Firstly, I would like to say congratulations and very best of luck to the 20-strong team (10 male, 10 female) who will be competing in Aland. It's a great honour for anyone to be invited to represent the island whether in sport or anything else, and I'm sure this team will represent the Isle of Man with pride. The team is:

Men

Ben Brand
Andy Duncan
*Ryan Fairclough
Darren Gray
Ed Gumbley
Michael Haslett
Kevin Loundes
Peter Richardson
*Tom Richmond
Thomas Riley

Women

Gemma Astin
Hollie Bass
Charlotte Christian
Sarah Dowling
Rachael Franklin
Gail Griffiths
*Ciara McDonnell
Harriet Pryke
*Danielle Ross
*Marit Zahkna

* = Island Games debutant

The management team is Andy Fox and Di Shimell, with Andy Watson providing sports massage support.

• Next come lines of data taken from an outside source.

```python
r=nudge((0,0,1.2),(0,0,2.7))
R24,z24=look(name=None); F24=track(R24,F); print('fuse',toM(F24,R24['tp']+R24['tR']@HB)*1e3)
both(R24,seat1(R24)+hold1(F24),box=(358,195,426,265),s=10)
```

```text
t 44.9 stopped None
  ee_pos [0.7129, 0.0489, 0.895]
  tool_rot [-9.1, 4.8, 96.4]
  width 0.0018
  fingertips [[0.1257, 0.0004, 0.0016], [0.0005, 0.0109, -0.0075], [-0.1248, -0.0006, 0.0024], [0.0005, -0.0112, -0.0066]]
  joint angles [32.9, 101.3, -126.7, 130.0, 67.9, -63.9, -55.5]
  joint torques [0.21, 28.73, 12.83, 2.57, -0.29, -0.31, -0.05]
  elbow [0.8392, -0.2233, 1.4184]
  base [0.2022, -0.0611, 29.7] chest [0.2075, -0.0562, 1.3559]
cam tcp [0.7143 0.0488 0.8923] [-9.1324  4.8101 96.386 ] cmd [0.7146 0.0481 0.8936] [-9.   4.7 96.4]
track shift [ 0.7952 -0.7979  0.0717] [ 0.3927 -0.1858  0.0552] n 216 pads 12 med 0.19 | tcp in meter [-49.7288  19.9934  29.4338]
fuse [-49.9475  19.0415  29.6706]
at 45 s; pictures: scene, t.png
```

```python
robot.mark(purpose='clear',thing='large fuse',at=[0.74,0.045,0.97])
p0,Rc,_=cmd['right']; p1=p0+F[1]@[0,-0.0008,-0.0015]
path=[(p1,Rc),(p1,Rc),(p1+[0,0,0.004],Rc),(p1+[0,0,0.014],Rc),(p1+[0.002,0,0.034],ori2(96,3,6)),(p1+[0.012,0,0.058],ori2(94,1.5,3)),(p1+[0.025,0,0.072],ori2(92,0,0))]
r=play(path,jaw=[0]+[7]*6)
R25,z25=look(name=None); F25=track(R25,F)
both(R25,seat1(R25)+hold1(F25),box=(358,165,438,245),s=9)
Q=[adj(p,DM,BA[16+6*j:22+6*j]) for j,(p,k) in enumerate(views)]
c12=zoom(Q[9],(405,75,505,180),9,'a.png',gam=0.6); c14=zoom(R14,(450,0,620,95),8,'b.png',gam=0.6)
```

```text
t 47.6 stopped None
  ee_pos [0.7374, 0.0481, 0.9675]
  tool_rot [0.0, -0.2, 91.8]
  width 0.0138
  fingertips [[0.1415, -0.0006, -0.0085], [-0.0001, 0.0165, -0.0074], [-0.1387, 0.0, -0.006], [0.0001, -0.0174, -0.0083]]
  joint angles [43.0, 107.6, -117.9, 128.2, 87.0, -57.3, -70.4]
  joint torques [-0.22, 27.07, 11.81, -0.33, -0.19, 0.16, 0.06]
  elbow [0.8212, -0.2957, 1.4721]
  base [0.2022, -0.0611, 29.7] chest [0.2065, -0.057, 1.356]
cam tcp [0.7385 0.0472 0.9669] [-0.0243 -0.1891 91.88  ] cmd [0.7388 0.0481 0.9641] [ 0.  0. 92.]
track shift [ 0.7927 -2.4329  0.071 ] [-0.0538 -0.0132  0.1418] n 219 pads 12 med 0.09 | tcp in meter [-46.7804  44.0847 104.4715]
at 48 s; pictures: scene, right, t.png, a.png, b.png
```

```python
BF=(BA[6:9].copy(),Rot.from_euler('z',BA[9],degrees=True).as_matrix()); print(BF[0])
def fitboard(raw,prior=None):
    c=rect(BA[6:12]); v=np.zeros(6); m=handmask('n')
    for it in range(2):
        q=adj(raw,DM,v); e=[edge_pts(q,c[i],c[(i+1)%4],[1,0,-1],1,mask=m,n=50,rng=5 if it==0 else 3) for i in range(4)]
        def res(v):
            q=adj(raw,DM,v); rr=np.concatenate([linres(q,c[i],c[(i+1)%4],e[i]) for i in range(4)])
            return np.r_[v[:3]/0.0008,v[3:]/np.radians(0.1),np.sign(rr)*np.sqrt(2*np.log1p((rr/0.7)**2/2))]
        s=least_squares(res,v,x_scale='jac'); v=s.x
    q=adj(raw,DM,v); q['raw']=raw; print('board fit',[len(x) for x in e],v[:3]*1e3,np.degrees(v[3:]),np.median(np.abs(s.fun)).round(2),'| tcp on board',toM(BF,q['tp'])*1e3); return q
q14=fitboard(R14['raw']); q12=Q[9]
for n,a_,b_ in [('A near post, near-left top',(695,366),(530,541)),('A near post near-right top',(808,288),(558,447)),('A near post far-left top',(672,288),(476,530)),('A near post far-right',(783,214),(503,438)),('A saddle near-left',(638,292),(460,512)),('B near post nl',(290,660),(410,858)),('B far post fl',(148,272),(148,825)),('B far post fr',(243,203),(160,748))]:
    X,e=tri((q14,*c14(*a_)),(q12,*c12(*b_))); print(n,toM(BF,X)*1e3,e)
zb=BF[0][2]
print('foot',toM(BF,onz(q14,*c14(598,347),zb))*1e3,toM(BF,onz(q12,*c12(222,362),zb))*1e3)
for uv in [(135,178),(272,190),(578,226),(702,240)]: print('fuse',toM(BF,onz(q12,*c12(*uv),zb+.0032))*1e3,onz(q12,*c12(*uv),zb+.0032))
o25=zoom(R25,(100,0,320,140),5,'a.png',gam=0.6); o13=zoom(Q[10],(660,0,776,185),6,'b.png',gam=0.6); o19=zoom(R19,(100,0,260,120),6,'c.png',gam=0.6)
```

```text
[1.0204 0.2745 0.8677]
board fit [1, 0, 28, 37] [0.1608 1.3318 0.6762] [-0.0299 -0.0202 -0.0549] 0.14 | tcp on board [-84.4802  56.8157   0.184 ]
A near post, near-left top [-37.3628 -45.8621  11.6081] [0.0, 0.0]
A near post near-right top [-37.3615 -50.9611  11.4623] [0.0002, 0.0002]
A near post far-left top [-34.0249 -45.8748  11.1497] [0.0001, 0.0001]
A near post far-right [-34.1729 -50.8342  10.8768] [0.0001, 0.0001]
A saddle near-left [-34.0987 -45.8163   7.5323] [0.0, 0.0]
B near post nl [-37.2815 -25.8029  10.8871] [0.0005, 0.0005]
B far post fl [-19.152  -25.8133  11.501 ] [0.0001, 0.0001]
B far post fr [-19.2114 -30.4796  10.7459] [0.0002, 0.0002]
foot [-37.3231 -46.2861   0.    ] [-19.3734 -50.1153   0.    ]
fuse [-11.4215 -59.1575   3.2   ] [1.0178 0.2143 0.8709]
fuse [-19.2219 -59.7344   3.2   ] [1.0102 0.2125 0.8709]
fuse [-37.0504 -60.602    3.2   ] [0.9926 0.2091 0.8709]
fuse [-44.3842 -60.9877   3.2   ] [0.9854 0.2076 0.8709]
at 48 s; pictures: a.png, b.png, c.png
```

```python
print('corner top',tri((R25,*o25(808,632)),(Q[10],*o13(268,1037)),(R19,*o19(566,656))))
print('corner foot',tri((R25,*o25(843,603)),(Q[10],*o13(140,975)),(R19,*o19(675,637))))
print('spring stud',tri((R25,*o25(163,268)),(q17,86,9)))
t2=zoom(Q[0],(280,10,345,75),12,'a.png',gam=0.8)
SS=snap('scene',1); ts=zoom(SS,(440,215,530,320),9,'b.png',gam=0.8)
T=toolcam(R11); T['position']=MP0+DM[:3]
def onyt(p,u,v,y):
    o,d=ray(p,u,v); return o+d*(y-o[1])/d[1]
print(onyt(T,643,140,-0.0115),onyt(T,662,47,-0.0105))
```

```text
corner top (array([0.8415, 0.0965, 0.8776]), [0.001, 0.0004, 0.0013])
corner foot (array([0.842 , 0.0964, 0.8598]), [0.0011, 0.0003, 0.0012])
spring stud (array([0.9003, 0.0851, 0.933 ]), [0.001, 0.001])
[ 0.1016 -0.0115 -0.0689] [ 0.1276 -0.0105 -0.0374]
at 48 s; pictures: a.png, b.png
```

This is a strong-looking team which I hope will achieve plenty of success and do the island proud. Several members of the team were Island Games debutants in Rhodes in 2007, and most have raised the level of their performances significantly over the past 2 years - in some cases by spectacular margins. It is still a generally young team, but with a solid backbone of established senior athletes and more experience than we had in Rhodes. There are 5 debutants in this year’s team – from memory I think there were 13 in Rhodes. I feel genuinely excited by the team's prospects and I am really looking forward to supporting the team in Aland.

For the record, 4 athletes were selected but have since withdrawn – they are Keith Gerrard, Martin Aram, David Munro and Rachael Tewkesbury. Undoubtedly these withdrawals have affected the overall medal potential of the team to some extent, but at the same time there will now be added responsibility on others, hopefully lifting them to greater heights (or longer throws and faster times!)

Others would certainly have been there but for injury problems, including John Halligan who ran so superbly in Rhodes in 2007, winning gold in the steeplechase and silver in the 10000m. Unfortunately a long-term foot injury has kept him out of action for most of the past year and continues to do so.

A word of sympathy also to Sarah Astin who has achieved so much success since coming into athletics a few years ago, only to be hit by persistent injury problems over the past couple of years which have ruined her hopes of going to Aland. Thankfully, Sarah now appears to be over the worst and is steadily building her training back up again – I have no doubt that she will be a major success when she makes her Island Games debut 2 years late in 2011.

IOM Long Jump record holder Phil Riley has also been out of action for most of the past 2 years with a badly broken arm, and this will be the first Games Louise Kneen has missed since making her debut in 1991 - coincidentally also in Aland! Louise has a tremendous record in the throwing events over many years, and if she has reached the end of her Island Games career she can look back with great pride on her achievements. She's still good enough to come back again though I reckon.

However, from now on the blog will concentrate very much on the athletes who will be in Aland rather that those who won't. In the next entry I will look in a bit more depth at the chosen team, as not all will be familiar to the Manx athletics public. I will also post a few thoughts as to what sort of place I am expecting Aland to be.

See you on Sunday at the Northern 10 or the NSC Track (Day 2 of the IOM Track & Field Championships).